During the four weeks, students will focus on MSE in the afternoons and as small groups will conduct three different hands-on laboratories, each lasting three days. These laboratories will include synthesizing and processing of a spinel ceramic (with an atomic structure that can accommodate many different chemical compositions resulting in a variety of commercial applications), building polymer components using 3D printing and examining the component’s mechanical integrity, and deforming a metal alloy (brass) and examining how the mechanical properties change. One of the important cornerstones of MSE is the relationship between structure, at various scales including macro, micro, nano, and atomic, and the resulting properties. These labs are designed to emphasize this relationship.

In addition to the hands-on activities, the students will hear seminars from several faculty in MSE highlighting their personal research areas. These seminars have been chosen to illustrate the breadth of MSE and include topics such as computation materials science, studying mechanical properties at the nanoscale, how MSE impacts the semiconductor industry, and “listening” to materials to determine physical properties. There will also be lectures on various characterization techniques (electron microscopes!), statistical analysis, advanced Excel techniques, keeping track of references, data mining, drawing atomic crystal structures, creating high quality graphics, etc.

Additionally, there will be three local plant/laboratory tours scheduled that complement the laboratory experiences. A tour of the Spallation Neutron Source at Oak Ridge National Laboratory will complement the laboratory on spinels and a tour of the additive manufacturing capabilities at the Manufacturing Demonstration Facility (MDF) will complement the 3D printing laboratory.

Based on their laboratory experiences each team will choose a laboratory that they want to expand upon and suggest follow-on research (experiments, computational, or literature reviews).
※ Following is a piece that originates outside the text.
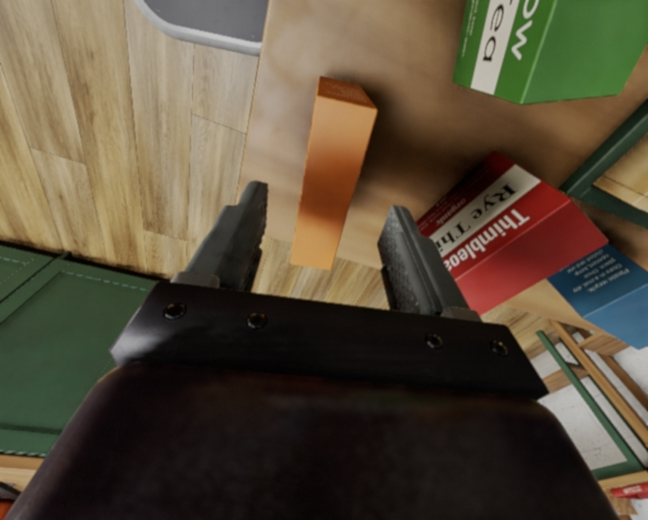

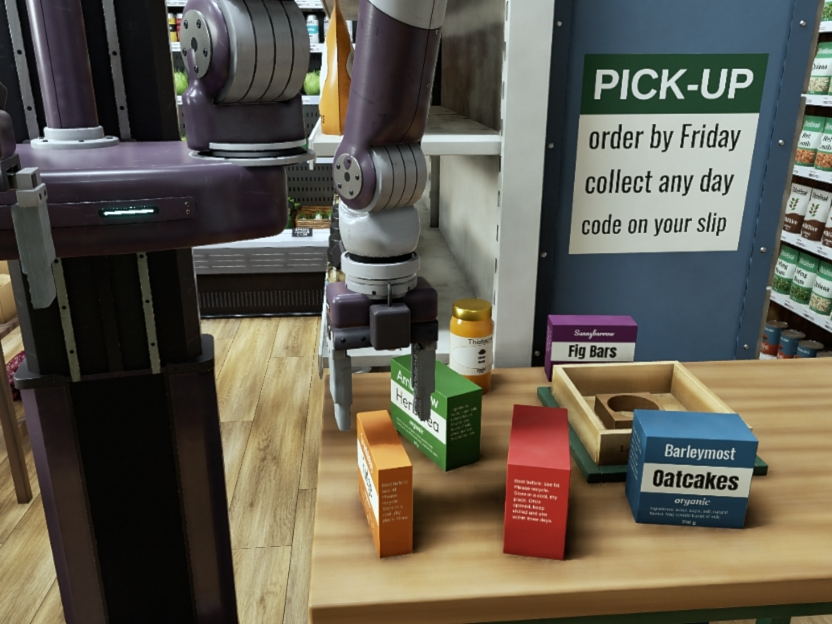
The student teams will be given some time in the final week work experiments, etc. during the afternoons but will be expected to work as groups on preparing posters, describing their results of their laboratory experience and follow-on research, in the evenings. The MSE GSE portion will conclude with poster presentation event with students presenting their findings.

Physics: A Prelude to Quantum Mechanics

Many experiments carried out about 100 years ago could not be explained by Classical Physics, paving the way to the development of new paradigms that are nowadays referred to as Quantum Mechanics. Modern Physics is thus not necessarily contemporary, but it addresses the physics of matter at the atomic level, whose description defies the usual paradigms contemplated in Classical Physics, such as Mechanics, Wave Phenomena, and Thermodynamics. Quantum Mechanics is the basis necessary to understand much of contemporary physics.
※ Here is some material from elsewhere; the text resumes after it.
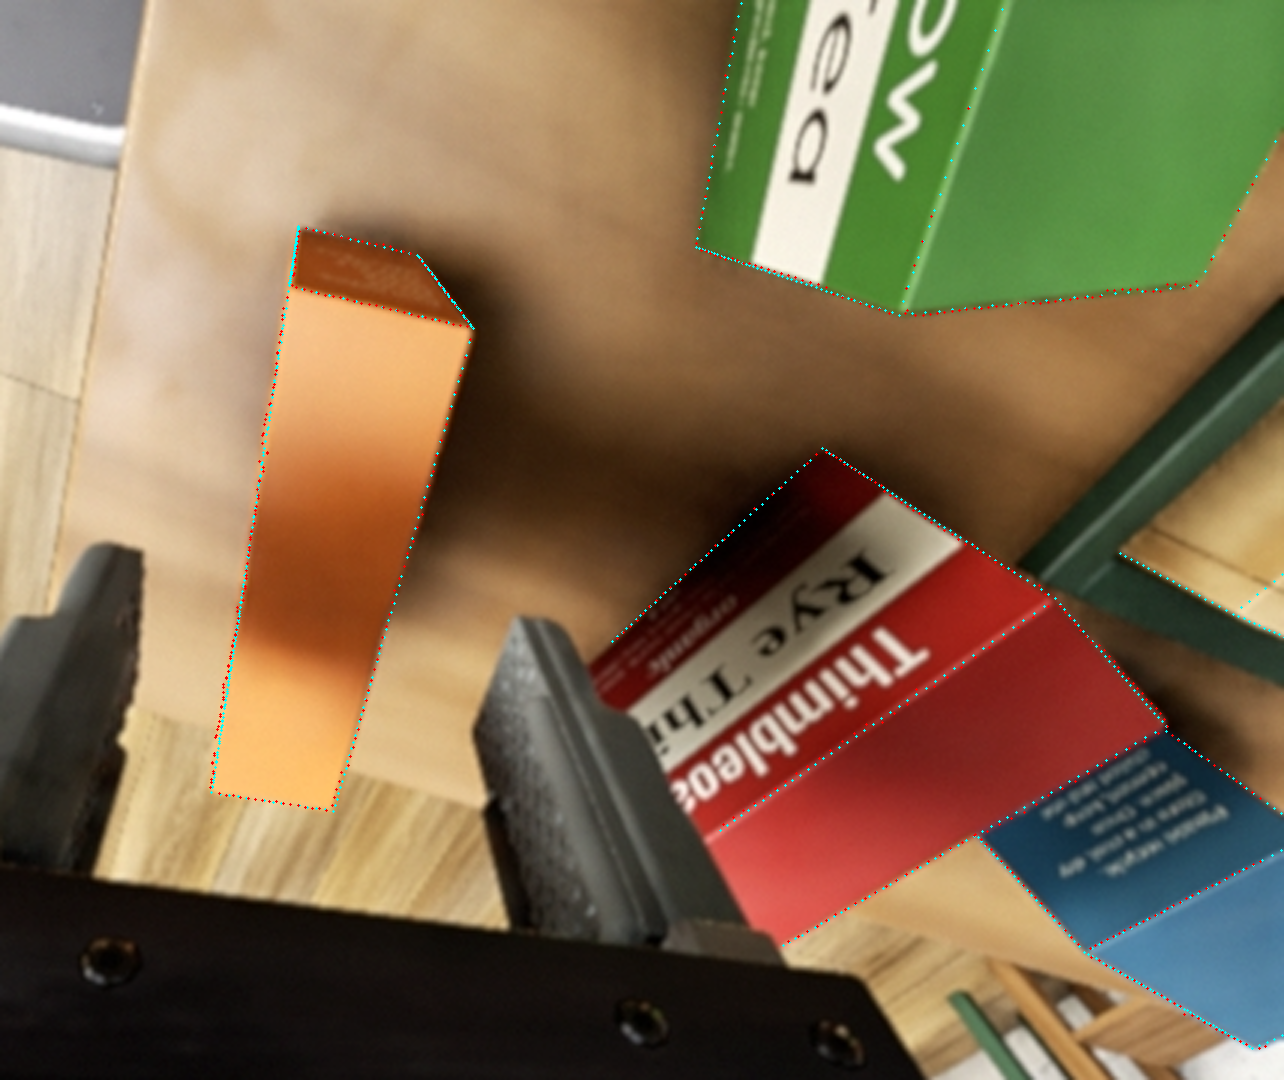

Following a brief description of the cornerstones of Classical Physics, the course will illustrate some experiments that cannot be explained with concepts rooted in Classical Physics. We will then introduce ideas that are fundamental to Quantum mechanics, such as photons, the “particle-wave” duality, and probabilities. The course will also illustrate some applications of these concepts with experimental demonstrations of quantum phenomena, such as the principles of lasers and high temperature superconductivity.

Since the beginning of the course, students will be involved in computer-based projects. The aim of these projects is to provide the visualization of concepts which are of fundamental importance for describing the vibrations of classical systems and the behavior of electrons when they are constrained to move in a box. The students will learn how to apply the ideas learned in the course, and implement them by writing a computer code with the help of a professional computer scientist.
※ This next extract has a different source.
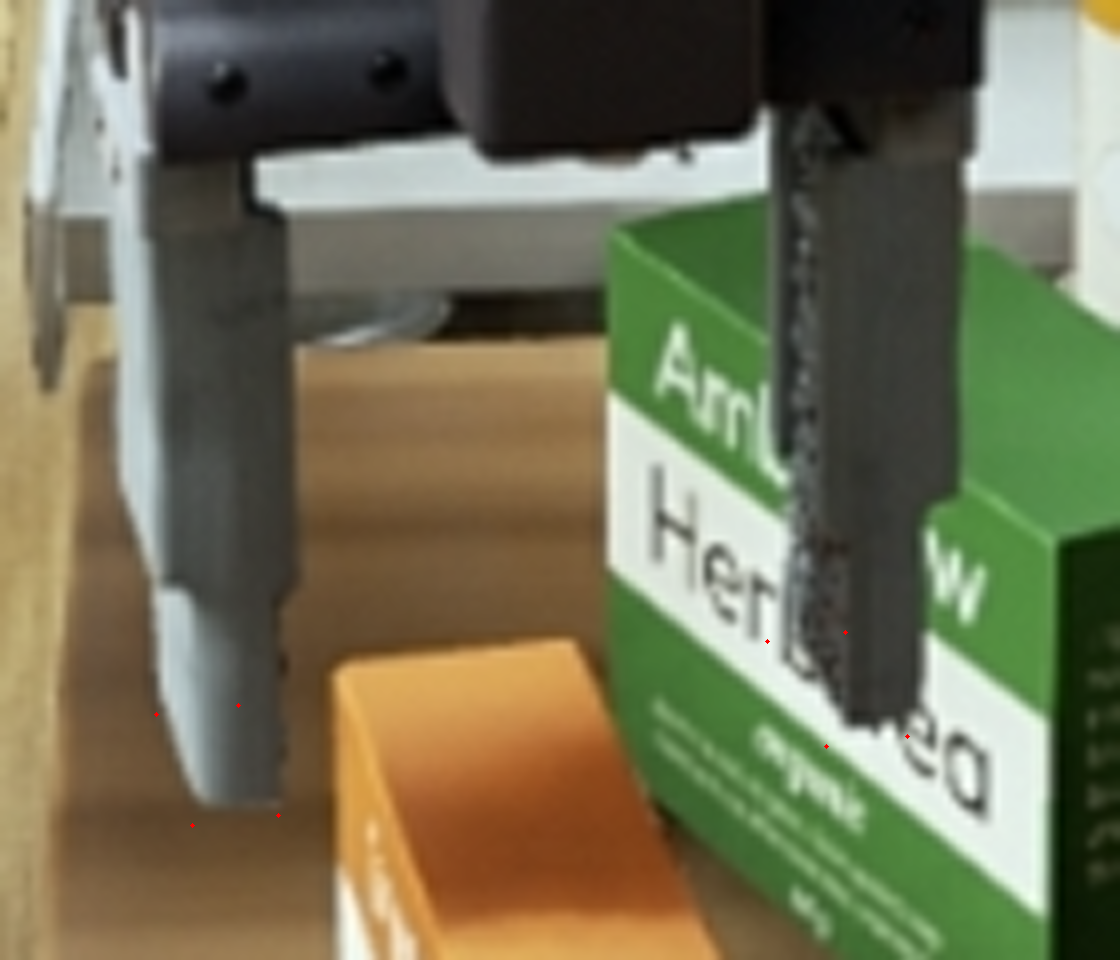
Mathematics: From Number Theory to Encryption

This is a leisurely paced, but mathematically rigorous introduction to elementary number theory. Students will learn proof techniques like `indirect proof’ and `induction’. (Some past participants have found these skills useful to gain fast acceptance into the Math Honors concentration at the University of Tennessee.) The methods of logical reasoning employed in this area go back to the ancient G(r)eeks and still represent core skills for all aspects of modern mathematics.

Number theory studies the properties of natural numbers, like divisibility, primes, modular arithmetic, and so-called diophantine equations: one application is to find a method that produces all right triangles with integer sides.

We will also choose a collection of topics beyond these basics from our book. In particular, this will include the RSA method, which is key to encryption (for instance keeping credit card information secure during transmission over the internet).

In the evenings, students will have the opportunity to study the material for themselves, but with competent help available. This will include projects on encryption and its modern applications.

A student choosing this topic should have completed 2 years of high school algebra. In particular, calculus is NOT required; however for students that do know calculus, a project is available that establishes an amazing connection between calculus and prime numbers.

Chemistry: Chemistry and the Environment

chemistry image1Chemistry impinges on modern society in more ways than anyone including a chemist can imagine. Most of the things which improve the quality of our lives are made of chemicals which are made in chemichemistry image2cal plants such as Eastman Chemical Company in Kingsport, Tennessee. Many of these same things unfortunately also often have led indirectly to environmental degradation including water pollution, acid rain, smog, ozone depletion, and global warming, to name a few. Although people in the past weren’t aware of humanity’s profound impact on the earth, or didn’t care, we know better today and can do better today. We have in our power to eliminate or significantly reduce our numerous environmental problems. Chemists are in the forefront in solving these problems.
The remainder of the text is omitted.